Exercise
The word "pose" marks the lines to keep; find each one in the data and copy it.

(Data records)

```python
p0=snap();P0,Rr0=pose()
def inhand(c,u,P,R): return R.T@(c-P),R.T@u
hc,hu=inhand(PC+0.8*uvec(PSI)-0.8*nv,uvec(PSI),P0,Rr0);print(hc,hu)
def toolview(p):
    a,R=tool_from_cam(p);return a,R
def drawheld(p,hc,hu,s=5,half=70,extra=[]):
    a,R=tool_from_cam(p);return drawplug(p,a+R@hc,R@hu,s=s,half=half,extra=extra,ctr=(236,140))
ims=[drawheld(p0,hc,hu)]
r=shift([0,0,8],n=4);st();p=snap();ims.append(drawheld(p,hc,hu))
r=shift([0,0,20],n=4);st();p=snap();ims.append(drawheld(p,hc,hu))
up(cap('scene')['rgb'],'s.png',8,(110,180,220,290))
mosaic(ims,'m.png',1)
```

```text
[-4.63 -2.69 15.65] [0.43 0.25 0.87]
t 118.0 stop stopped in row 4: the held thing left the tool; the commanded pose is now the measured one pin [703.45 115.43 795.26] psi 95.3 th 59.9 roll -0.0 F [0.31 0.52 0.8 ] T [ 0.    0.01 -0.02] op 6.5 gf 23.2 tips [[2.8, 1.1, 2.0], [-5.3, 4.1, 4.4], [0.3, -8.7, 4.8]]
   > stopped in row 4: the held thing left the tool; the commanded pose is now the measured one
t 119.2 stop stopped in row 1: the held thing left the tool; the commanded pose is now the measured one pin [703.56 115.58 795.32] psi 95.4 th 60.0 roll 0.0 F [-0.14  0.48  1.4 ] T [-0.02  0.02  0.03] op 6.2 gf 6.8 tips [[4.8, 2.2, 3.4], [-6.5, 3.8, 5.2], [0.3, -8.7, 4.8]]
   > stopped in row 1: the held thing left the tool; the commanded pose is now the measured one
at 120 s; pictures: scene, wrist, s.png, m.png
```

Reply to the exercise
p0=snap();P0,Rr0=pose()
t 118.0 stop stopped in row 4: the held thing left the tool; the commanded pose is now the measured one pin [703.45 115.43 795.26] psi 95.3 th 59.9 roll -0.0 F [0.31 0.52 0.8 ] T [ 0.    0.01 -0.02] op 6.5 gf 23.2 tips [[2.8, 1.1, 2.0], [-5.3, 4.1, 4.4], [0.3, -8.7, 4.8]]
   > stopped in row 4: the held thing left the tool; the commanded pose is now the measured one
t 119.2 stop stopped in row 1: the held thing left the tool; the commanded pose is now the measured one pin [703.56 115.58 795.32] psi 95.4 th 60.0 roll 0.0 F [-0.14  0.48  1.4 ] T [-0.02  0.02  0.03] op 6.2 gf 6.8 tips [[4.8, 2.2, 3.4], [-6.5, 3.8, 5.2], [0.3, -8.7, 4.8]]
   > stopped in row 1: the held thing left the tool; the commanded pose is now the measured one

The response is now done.